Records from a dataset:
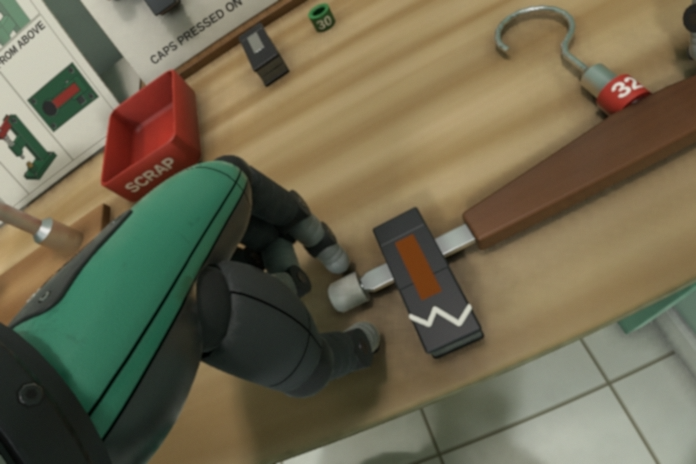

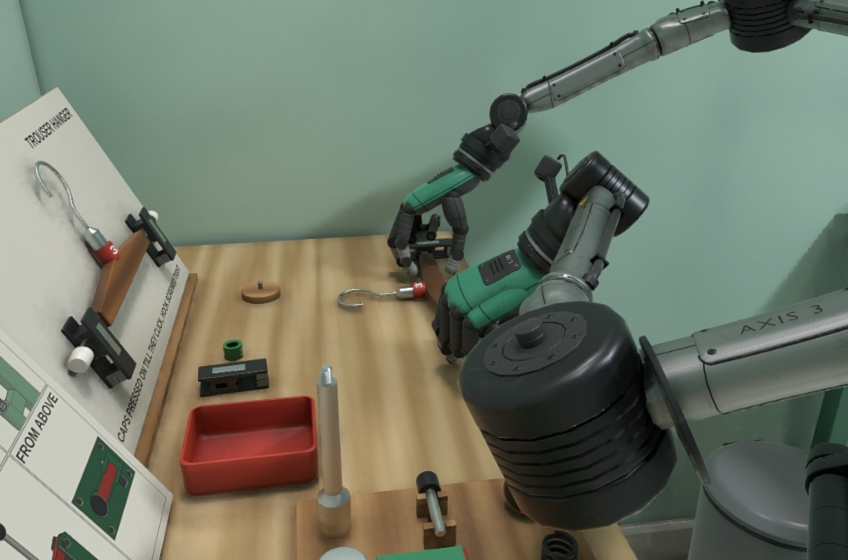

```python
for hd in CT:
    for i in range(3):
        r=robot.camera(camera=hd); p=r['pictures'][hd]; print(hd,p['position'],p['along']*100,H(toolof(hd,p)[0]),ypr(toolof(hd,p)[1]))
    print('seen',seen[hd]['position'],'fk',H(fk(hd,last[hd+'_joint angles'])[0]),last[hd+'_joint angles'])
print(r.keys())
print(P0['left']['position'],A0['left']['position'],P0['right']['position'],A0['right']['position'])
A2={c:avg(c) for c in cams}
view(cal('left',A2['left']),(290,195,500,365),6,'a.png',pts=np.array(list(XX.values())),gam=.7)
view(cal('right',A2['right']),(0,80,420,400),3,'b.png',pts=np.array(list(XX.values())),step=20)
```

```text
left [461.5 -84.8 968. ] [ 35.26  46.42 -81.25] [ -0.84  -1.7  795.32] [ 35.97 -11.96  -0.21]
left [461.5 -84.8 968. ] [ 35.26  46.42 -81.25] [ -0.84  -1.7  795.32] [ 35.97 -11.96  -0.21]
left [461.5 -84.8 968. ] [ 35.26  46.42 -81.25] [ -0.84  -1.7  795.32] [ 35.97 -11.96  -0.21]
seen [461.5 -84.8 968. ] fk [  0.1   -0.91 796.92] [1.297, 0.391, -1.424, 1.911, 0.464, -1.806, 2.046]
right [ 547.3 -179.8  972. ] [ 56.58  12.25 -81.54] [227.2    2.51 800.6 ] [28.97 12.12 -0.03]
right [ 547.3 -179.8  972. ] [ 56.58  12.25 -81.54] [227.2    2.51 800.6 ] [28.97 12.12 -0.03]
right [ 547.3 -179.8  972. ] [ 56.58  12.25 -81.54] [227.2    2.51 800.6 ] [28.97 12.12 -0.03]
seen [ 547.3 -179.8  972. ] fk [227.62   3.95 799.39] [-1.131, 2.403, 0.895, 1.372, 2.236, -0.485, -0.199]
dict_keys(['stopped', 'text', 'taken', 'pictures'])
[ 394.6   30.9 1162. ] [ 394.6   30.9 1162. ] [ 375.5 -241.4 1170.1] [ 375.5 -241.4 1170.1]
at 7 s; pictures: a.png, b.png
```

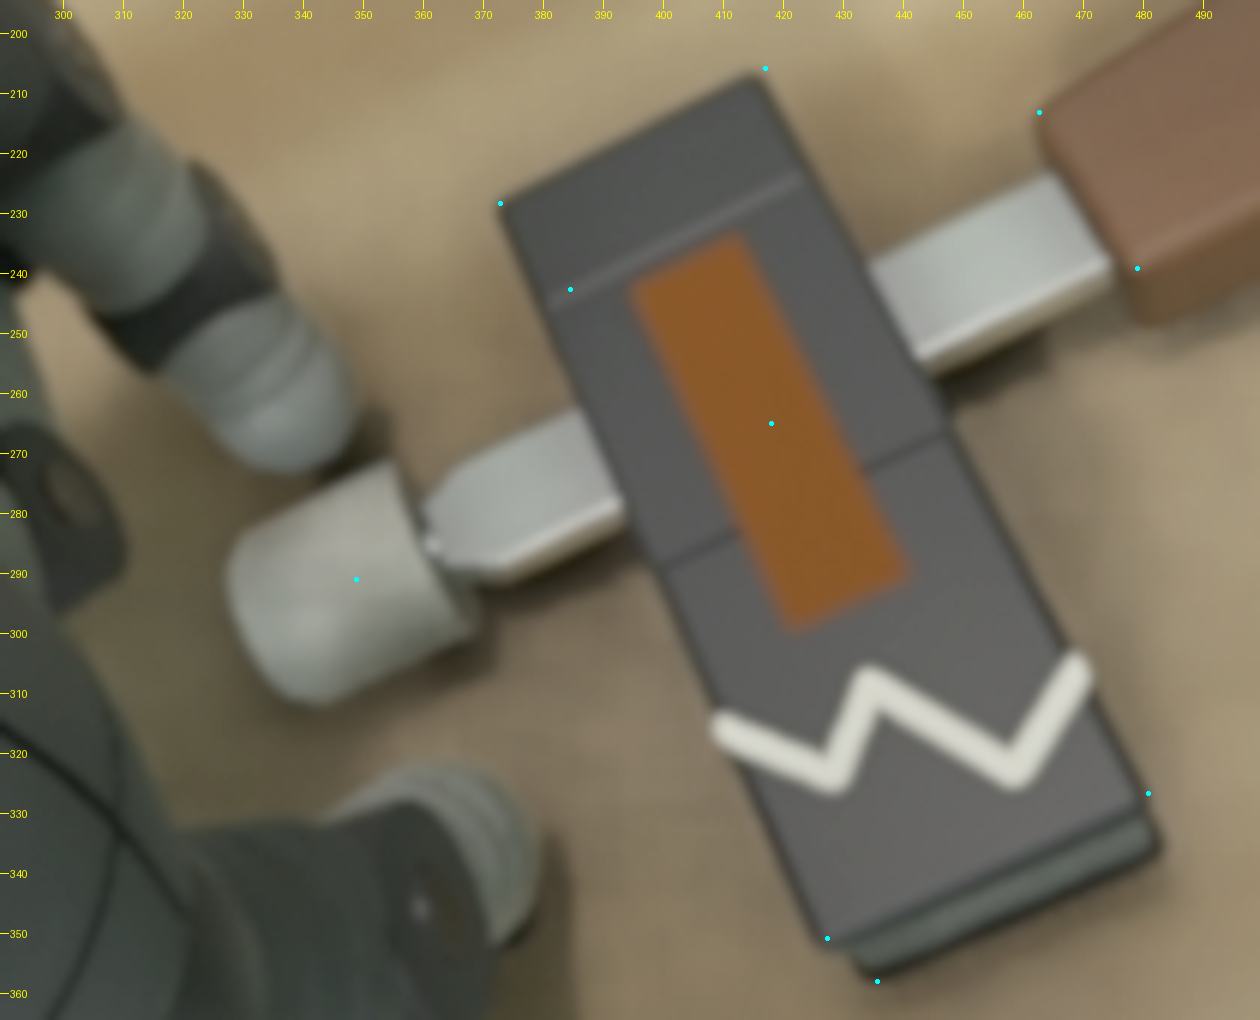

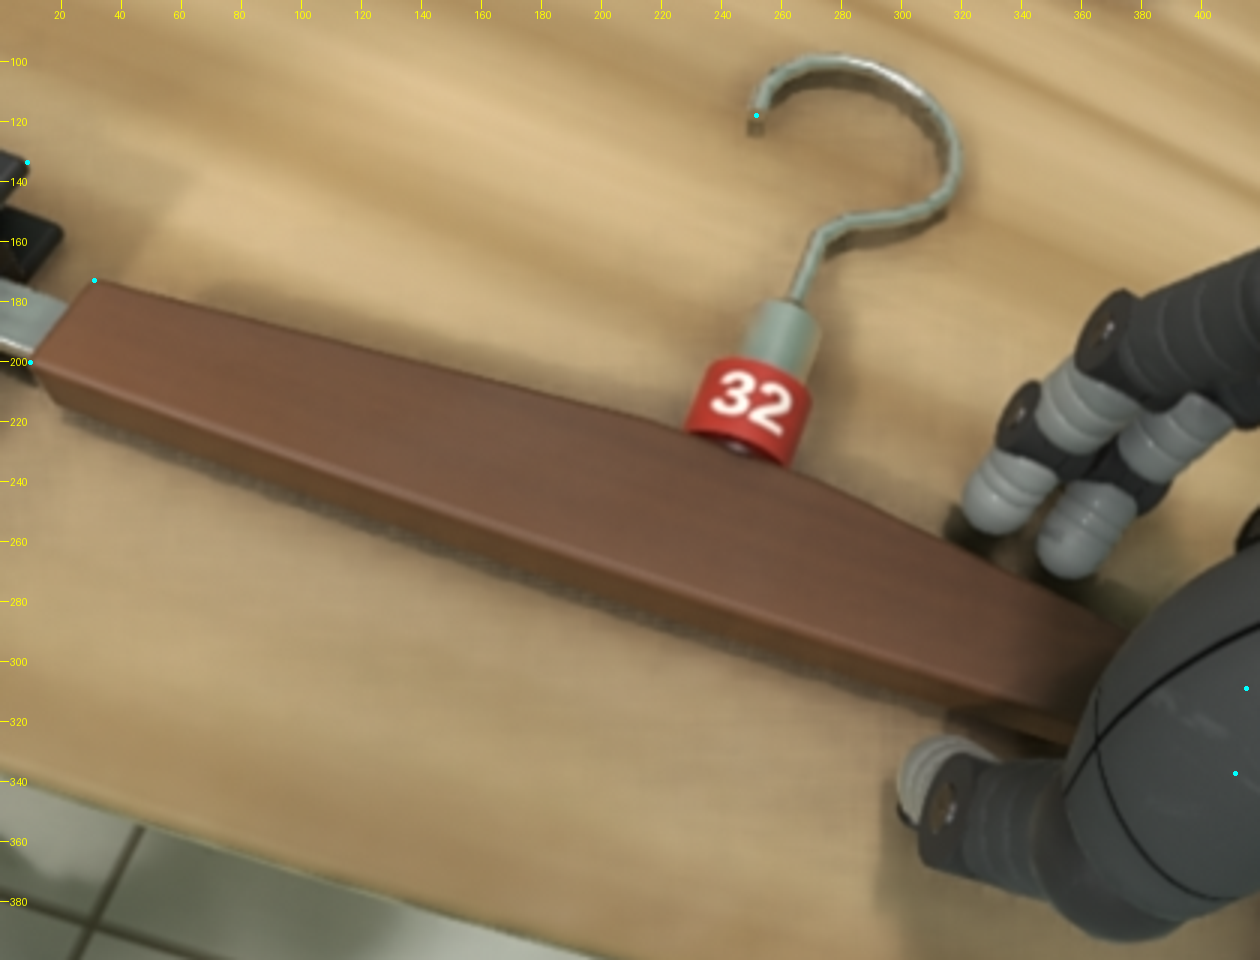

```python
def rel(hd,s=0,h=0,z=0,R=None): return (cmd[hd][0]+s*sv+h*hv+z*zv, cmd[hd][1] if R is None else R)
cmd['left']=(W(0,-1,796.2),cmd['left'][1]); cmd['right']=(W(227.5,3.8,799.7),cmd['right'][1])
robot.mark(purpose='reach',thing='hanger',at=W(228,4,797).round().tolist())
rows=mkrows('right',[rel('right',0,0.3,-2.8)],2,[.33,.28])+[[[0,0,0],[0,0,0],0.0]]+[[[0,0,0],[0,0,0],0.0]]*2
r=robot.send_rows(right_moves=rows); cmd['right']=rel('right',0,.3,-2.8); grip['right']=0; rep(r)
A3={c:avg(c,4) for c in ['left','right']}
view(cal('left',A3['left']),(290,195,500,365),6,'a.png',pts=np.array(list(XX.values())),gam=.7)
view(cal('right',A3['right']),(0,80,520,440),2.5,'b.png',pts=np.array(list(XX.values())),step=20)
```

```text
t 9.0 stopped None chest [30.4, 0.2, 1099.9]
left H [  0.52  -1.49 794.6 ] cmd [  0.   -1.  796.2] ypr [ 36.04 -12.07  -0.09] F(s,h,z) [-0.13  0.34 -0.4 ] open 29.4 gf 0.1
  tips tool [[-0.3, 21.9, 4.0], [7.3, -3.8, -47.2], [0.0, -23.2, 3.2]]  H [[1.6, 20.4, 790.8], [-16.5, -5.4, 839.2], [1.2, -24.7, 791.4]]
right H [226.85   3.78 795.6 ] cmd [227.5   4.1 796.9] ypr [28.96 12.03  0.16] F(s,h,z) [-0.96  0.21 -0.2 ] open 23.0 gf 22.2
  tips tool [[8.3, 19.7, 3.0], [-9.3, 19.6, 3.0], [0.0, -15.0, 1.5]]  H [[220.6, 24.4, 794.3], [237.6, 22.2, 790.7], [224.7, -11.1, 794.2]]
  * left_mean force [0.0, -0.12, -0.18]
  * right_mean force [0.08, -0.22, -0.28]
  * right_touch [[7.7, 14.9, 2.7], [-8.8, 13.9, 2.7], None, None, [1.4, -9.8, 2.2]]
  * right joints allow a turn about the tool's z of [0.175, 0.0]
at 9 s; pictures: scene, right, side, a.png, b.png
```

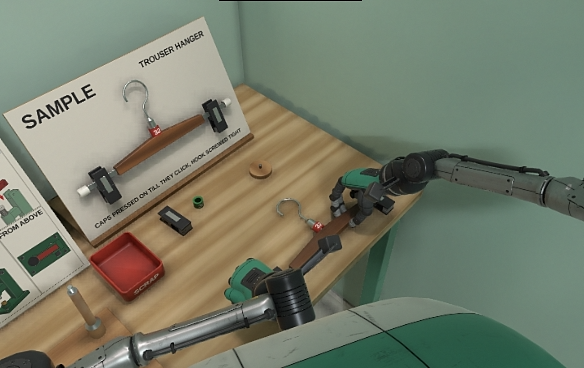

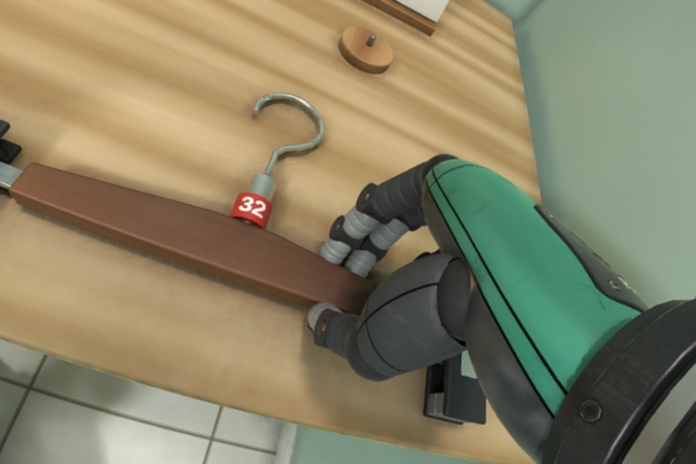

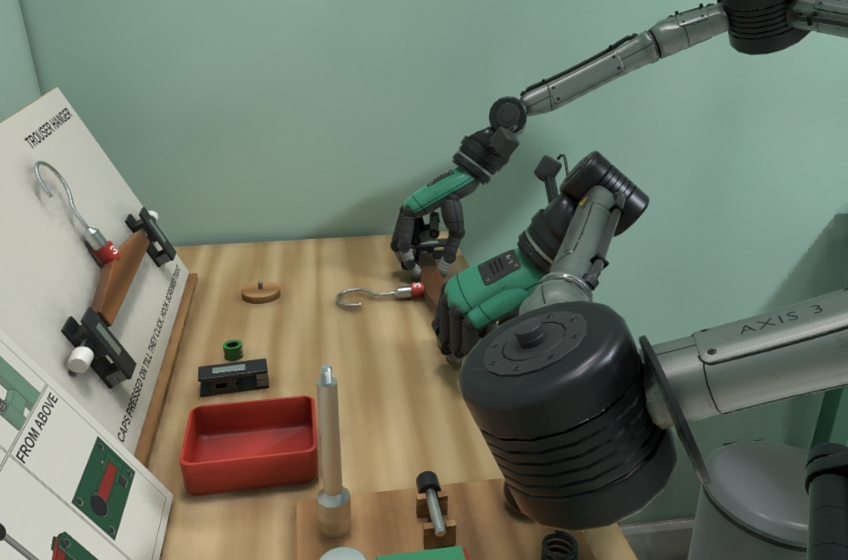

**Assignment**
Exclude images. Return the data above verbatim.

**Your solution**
```python
for hd in CT:
    for i in range(3):
        r=robot.camera(camera=hd); p=r['pictures'][hd]; print(hd,p['position'],p['along']*100,H(toolof(hd,p)[0]),ypr(toolof(hd,p)[1]))
    print('seen',seen[hd]['position'],'fk',H(fk(hd,last[hd+'_joint angles'])[0]),last[hd+'_joint angles'])
print(r.keys())
print(P0['left']['position'],A0['left']['position'],P0['right']['position'],A0['right']['position'])
A2={c:avg(c) for c in cams}
view(cal('left',A2['left']),(290,195,500,365),6,'a.png',pts=np.array(list(XX.values())),gam=.7)
view(cal('right',A2['right']),(0,80,420,400),3,'b.png',pts=np.array(list(XX.values())),step=20)
```

```text
left [461.5 -84.8 968. ] [ 35.26  46.42 -81.25] [ -0.84  -1.7  795.32] [ 35.97 -11.96  -0.21]
left [461.5 -84.8 968. ] [ 35.26  46.42 -81.25] [ -0.84  -1.7  795.32] [ 35.97 -11.96  -0.21]
left [461.5 -84.8 968. ] [ 35.26  46.42 -81.25] [ -0.84  -1.7  795.32] [ 35.97 -11.96  -0.21]
seen [461.5 -84.8 968. ] fk [  0.1   -0.91 796.92] [1.297, 0.391, -1.424, 1.911, 0.464, -1.806, 2.046]
right [ 547.3 -179.8  972. ] [ 56.58  12.25 -81.54] [227.2    2.51 800.6 ] [28.97 12.12 -0.03]
right [ 547.3 -179.8  972. ] [ 56.58  12.25 -81.54] [227.2    2.51 800.6 ] [28.97 12.12 -0.03]
right [ 547.3 -179.8  972. ] [ 56.58  12.25 -81.54] [227.2    2.51 800.6 ] [28.97 12.12 -0.03]
seen [ 547.3 -179.8  972. ] fk [227.62   3.95 799.39] [-1.131, 2.403, 0.895, 1.372, 2.236, -0.485, -0.199]
dict_keys(['stopped', 'text', 'taken', 'pictures'])
[ 394.6   30.9 1162. ] [ 394.6   30.9 1162. ] [ 375.5 -241.4 1170.1] [ 375.5 -241.4 1170.1]
at 7 s; pictures: a.png, b.png
```



```python
def rel(hd,s=0,h=0,z=0,R=None): return (cmd[hd][0]+s*sv+h*hv+z*zv, cmd[hd][1] if R is None else R)
cmd['left']=(W(0,-1,796.2),cmd['left'][1]); cmd['right']=(W(227.5,3.8,799.7),cmd['right'][1])
robot.mark(purpose='reach',thing='hanger',at=W(228,4,797).round().tolist())
rows=mkrows('right',[rel('right',0,0.3,-2.8)],2,[.33,.28])+[[[0,0,0],[0,0,0],0.0]]+[[[0,0,0],[0,0,0],0.0]]*2
r=robot.send_rows(right_moves=rows); cmd['right']=rel('right',0,.3,-2.8); grip['right']=0; rep(r)
A3={c:avg(c,4) for c in ['left','right']}
view(cal('left',A3['left']),(290,195,500,365),6,'a.png',pts=np.array(list(XX.values())),gam=.7)
view(cal('right',A3['right']),(0,80,520,440),2.5,'b.png',pts=np.array(list(XX.values())),step=20)
```

```text
t 9.0 stopped None chest [30.4, 0.2, 1099.9]
left H [  0.52  -1.49 794.6 ] cmd [  0.   -1.  796.2] ypr [ 36.04 -12.07  -0.09] F(s,h,z) [-0.13  0.34 -0.4 ] open 29.4 gf 0.1
  tips tool [[-0.3, 21.9, 4.0], [7.3, -3.8, -47.2], [0.0, -23.2, 3.2]]  H [[1.6, 20.4, 790.8], [-16.5, -5.4, 839.2], [1.2, -24.7, 791.4]]
right H [226.85   3.78 795.6 ] cmd [227.5   4.1 796.9] ypr [28.96 12.03  0.16] F(s,h,z) [-0.96  0.21 -0.2 ] open 23.0 gf 22.2
  tips tool [[8.3, 19.7, 3.0], [-9.3, 19.6, 3.0], [0.0, -15.0, 1.5]]  H [[220.6, 24.4, 794.3], [237.6, 22.2, 790.7], [224.7, -11.1, 794.2]]
  * left_mean force [0.0, -0.12, -0.18]
  * right_mean force [0.08, -0.22, -0.28]
  * right_touch [[7.7, 14.9, 2.7], [-8.8, 13.9, 2.7], None, None, [1.4, -9.8, 2.2]]
  * right joints allow a turn about the tool's z of [0.175, 0.0]
at 9 s; pictures: scene, right, side, a.png, b.png
```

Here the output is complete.